In the Rocky Mountain National Park, for instance, there are archeological remains from about 3,850 and 3,400 B.C. of 42 low-walled stone structures or cairns, up to hundreds of feet in length, built for game drive systems. These slight walls served as devices that permitted hunters to direct or herd game animals—like bison, sheep, deer, or elk—toward men waiting with weapons. Up to twenty-five people may have been needed to execute the game drive. Hunters may have killed the animals using darts, atlatl, spear throwers, or spears tipped with stone projectile points.
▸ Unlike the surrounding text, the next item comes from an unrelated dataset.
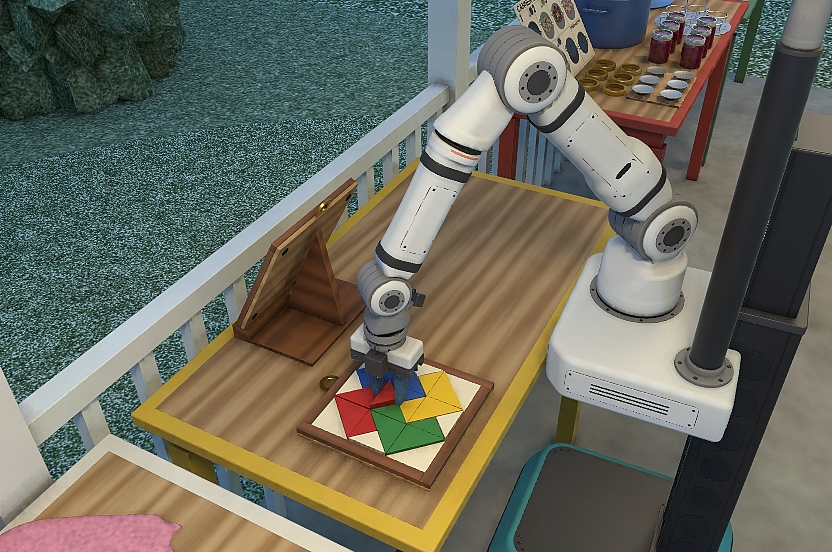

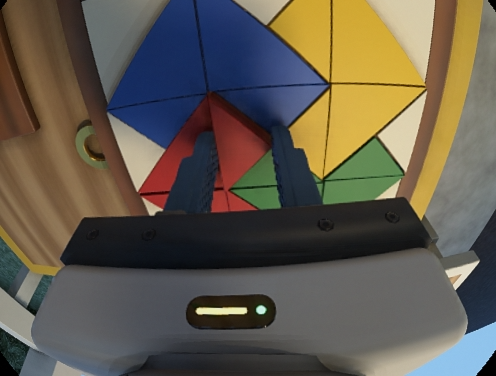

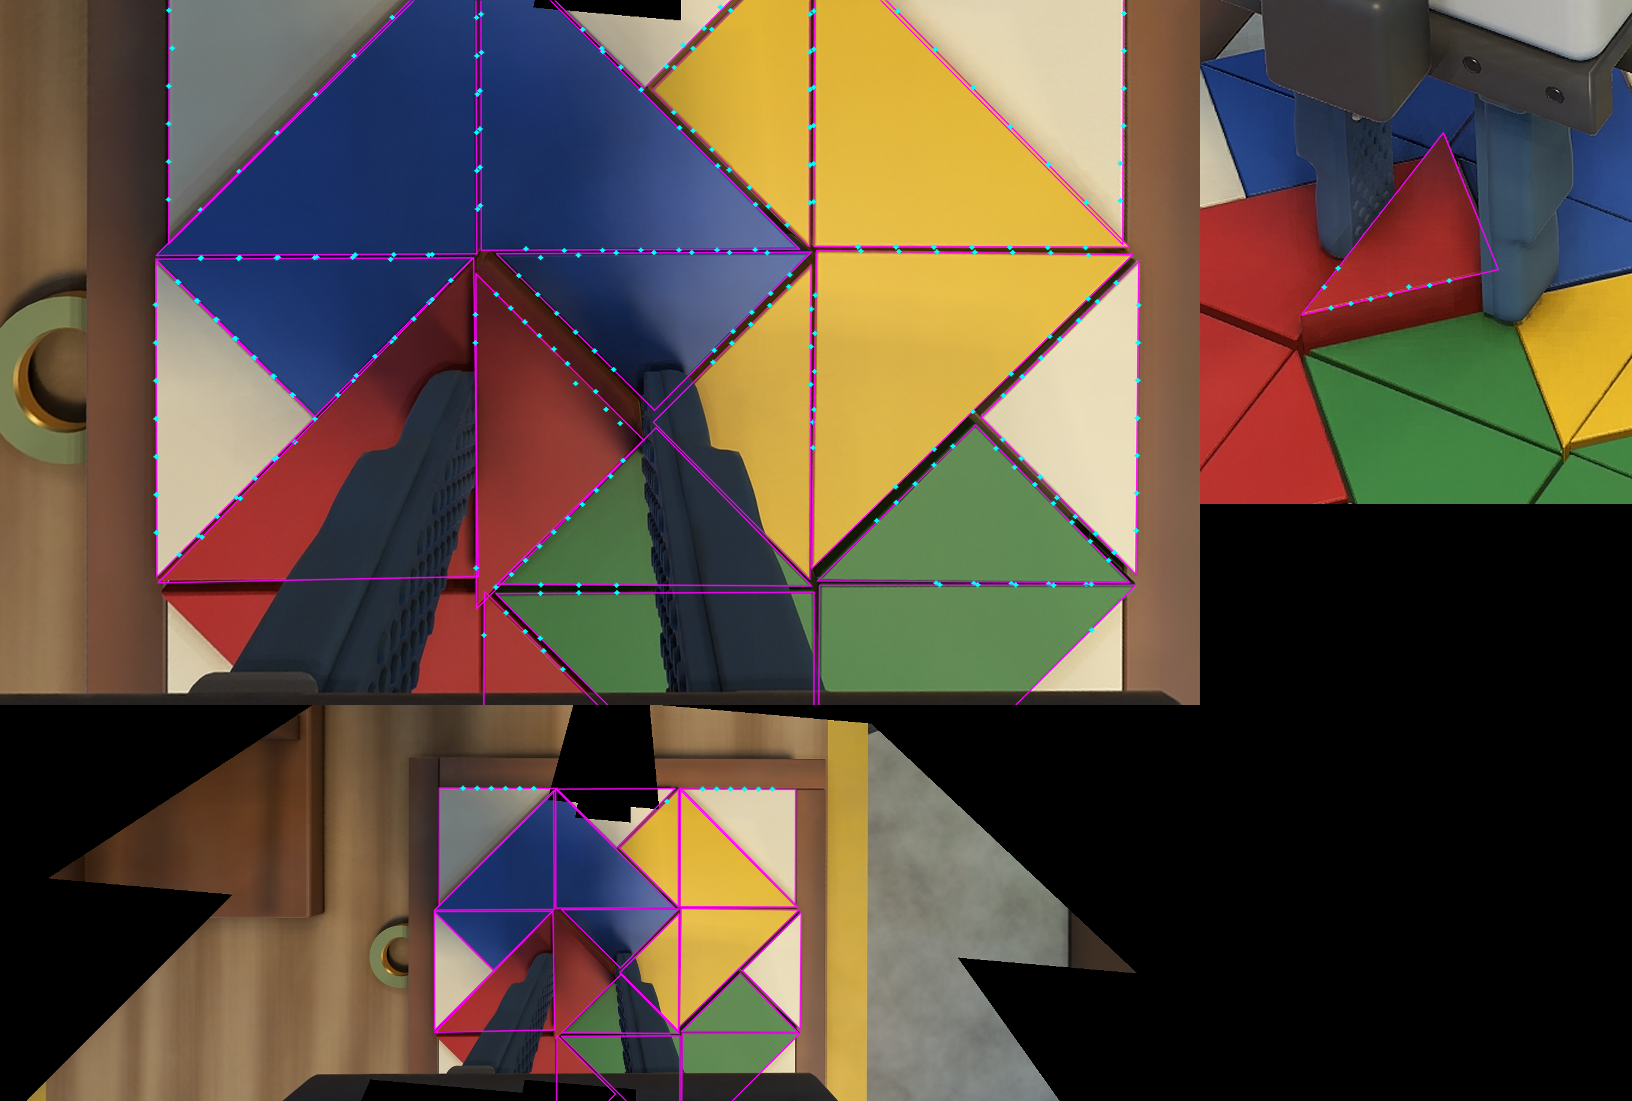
The Jones-Miller Bison Kill Site is an example of how the terrain was used about 8,000 B.C. as a game drive site. Remains of 300 bison were found in an arroyo, or draw, above the Arikaree River basin. It was believed that the bison were strategically driven into an area difficult for the bison to traverse and easier to kill on three occasions. Because many of the animals were nursing calves, it is estimated that the kills occurred in late fall or winter. Waldo Rudolph Wendel said in 1986 that it was the "most carefully studied bison kill" site.

==Buffalo jump==
A buffalo jump is an example of a game drive system. Hunters herded the bison and drove them over the cliff, breaking their legs and rendering them immobile. Tribe members waiting below closed in with spears and bows to finish the kills. The Blackfoot Indians called the buffalo jumps "pishkun", which loosely translates as "deep blood kettle". This type of hunting was a communal event which occurred as early as 12,000 years ago and lasted until at least 1500 AD, around the time of the introduction of horses. The broader term game jumps includes buffalo jumps and cliffs used for similarly hunting other herding animals, such as reindeer. The Blackfeet believed that if any buffalo escaped these killings then the rest of the buffalos would learn to avoid humans, which would make hunting even harder.